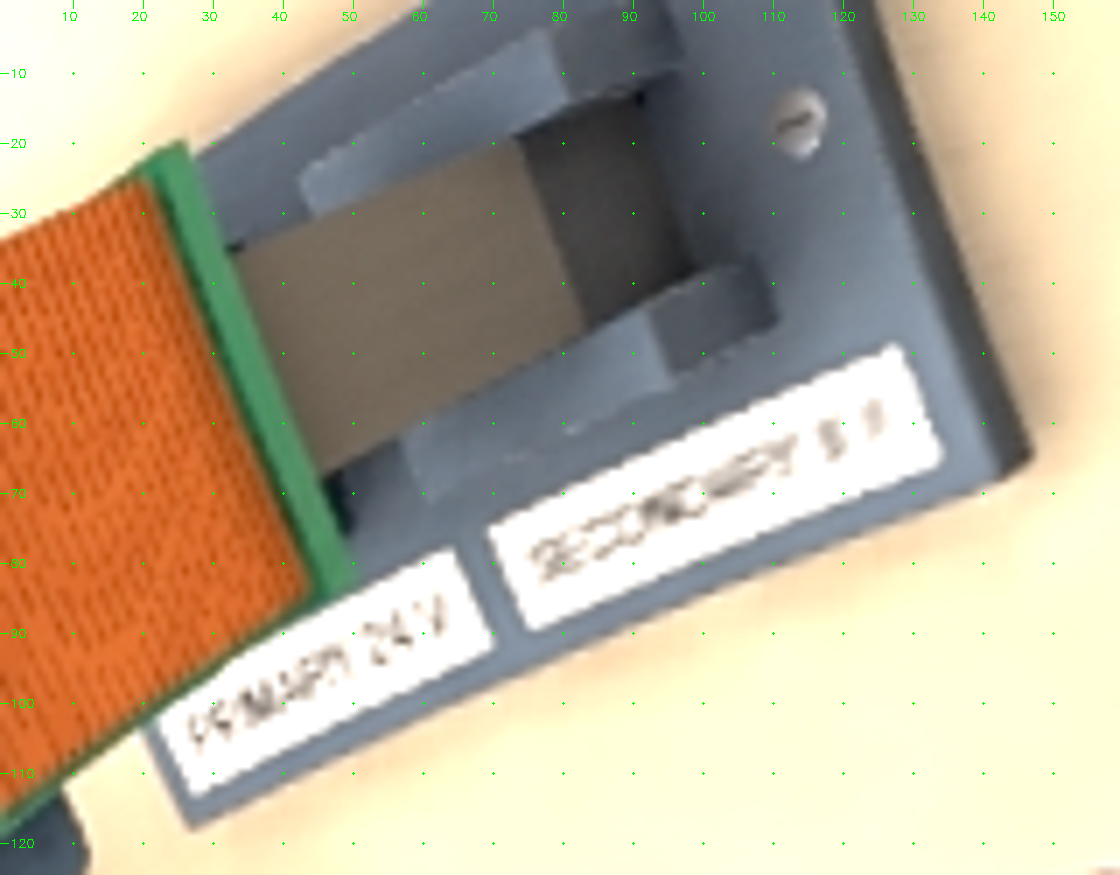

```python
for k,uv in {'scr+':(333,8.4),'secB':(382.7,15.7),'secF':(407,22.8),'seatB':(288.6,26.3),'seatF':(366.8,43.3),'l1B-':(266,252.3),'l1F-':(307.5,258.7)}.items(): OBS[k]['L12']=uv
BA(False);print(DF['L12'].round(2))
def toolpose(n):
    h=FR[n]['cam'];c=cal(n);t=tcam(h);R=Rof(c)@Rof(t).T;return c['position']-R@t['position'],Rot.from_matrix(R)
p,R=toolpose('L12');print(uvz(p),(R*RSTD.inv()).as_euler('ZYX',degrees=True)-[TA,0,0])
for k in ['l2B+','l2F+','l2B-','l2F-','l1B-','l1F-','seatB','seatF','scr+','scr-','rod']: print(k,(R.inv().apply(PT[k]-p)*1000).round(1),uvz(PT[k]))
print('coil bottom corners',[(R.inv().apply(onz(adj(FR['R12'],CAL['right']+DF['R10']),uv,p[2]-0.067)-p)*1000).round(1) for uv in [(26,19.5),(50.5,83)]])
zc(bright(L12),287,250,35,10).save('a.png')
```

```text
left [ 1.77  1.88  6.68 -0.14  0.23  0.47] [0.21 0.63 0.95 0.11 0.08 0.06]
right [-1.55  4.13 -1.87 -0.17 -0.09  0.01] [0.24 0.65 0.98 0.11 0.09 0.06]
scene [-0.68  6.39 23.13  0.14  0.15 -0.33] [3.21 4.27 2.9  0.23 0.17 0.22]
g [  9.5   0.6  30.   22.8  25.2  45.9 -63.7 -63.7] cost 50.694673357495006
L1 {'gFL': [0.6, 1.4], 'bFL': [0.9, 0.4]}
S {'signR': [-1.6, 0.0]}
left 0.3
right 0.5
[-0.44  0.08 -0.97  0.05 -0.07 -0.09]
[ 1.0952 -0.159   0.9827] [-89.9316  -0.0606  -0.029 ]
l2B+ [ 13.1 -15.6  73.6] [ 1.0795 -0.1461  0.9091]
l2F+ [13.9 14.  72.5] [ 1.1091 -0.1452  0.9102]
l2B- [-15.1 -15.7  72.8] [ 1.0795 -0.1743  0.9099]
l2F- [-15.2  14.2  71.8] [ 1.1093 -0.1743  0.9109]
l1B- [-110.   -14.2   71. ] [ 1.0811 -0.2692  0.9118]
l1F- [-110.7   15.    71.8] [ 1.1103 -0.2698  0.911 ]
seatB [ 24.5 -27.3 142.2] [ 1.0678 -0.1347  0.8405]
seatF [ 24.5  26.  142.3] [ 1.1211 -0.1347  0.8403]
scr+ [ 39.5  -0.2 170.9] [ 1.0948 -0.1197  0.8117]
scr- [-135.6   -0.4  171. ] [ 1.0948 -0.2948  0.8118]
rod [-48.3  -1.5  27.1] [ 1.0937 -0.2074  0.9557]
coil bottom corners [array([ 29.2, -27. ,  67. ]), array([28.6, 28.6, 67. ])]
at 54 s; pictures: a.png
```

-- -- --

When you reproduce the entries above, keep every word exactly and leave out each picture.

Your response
```python
for k,uv in {'scr+':(333,8.4),'secB':(382.7,15.7),'secF':(407,22.8),'seatB':(288.6,26.3),'seatF':(366.8,43.3),'l1B-':(266,252.3),'l1F-':(307.5,258.7)}.items(): OBS[k]['L12']=uv
BA(False);print(DF['L12'].round(2))
def toolpose(n):
    h=FR[n]['cam'];c=cal(n);t=tcam(h);R=Rof(c)@Rof(t).T;return c['position']-R@t['position'],Rot.from_matrix(R)
p,R=toolpose('L12');print(uvz(p),(R*RSTD.inv()).as_euler('ZYX',degrees=True)-[TA,0,0])
for k in ['l2B+','l2F+','l2B-','l2F-','l1B-','l1F-','seatB','seatF','scr+','scr-','rod']: print(k,(R.inv().apply(PT[k]-p)*1000).round(1),uvz(PT[k]))
print('coil bottom corners',[(R.inv().apply(onz(adj(FR['R12'],CAL['right']+DF['R10']),uv,p[2]-0.067)-p)*1000).round(1) for uv in [(26,19.5),(50.5,83)]])
zc(bright(L12),287,250,35,10).save('a.png')
```

```text
left [ 1.77  1.88  6.68 -0.14  0.23  0.47] [0.21 0.63 0.95 0.11 0.08 0.06]
right [-1.55  4.13 -1.87 -0.17 -0.09  0.01] [0.24 0.65 0.98 0.11 0.09 0.06]
scene [-0.68  6.39 23.13  0.14  0.15 -0.33] [3.21 4.27 2.9  0.23 0.17 0.22]
g [  9.5   0.6  30.   22.8  25.2  45.9 -63.7 -63.7] cost 50.694673357495006
L1 {'gFL': [0.6, 1.4], 'bFL': [0.9, 0.4]}
S {'signR': [-1.6, 0.0]}
left 0.3
right 0.5
[-0.44  0.08 -0.97  0.05 -0.07 -0.09]
[ 1.0952 -0.159   0.9827] [-89.9316  -0.0606  -0.029 ]
l2B+ [ 13.1 -15.6  73.6] [ 1.0795 -0.1461  0.9091]
l2F+ [13.9 14.  72.5] [ 1.1091 -0.1452  0.9102]
l2B- [-15.1 -15.7  72.8] [ 1.0795 -0.1743  0.9099]
l2F- [-15.2  14.2  71.8] [ 1.1093 -0.1743  0.9109]
l1B- [-110.   -14.2   71. ] [ 1.0811 -0.2692  0.9118]
l1F- [-110.7   15.    71.8] [ 1.1103 -0.2698  0.911 ]
seatB [ 24.5 -27.3 142.2] [ 1.0678 -0.1347  0.8405]
seatF [ 24.5  26.  142.3] [ 1.1211 -0.1347  0.8403]
scr+ [ 39.5  -0.2 170.9] [ 1.0948 -0.1197  0.8117]
scr- [-135.6   -0.4  171. ] [ 1.0948 -0.2948  0.8118]
rod [-48.3  -1.5  27.1] [ 1.0937 -0.2074  0.9557]
coil bottom corners [array([ 29.2, -27. ,  67. ]), array([28.6, 28.6, 67. ])]
at 54 s; pictures: a.png
```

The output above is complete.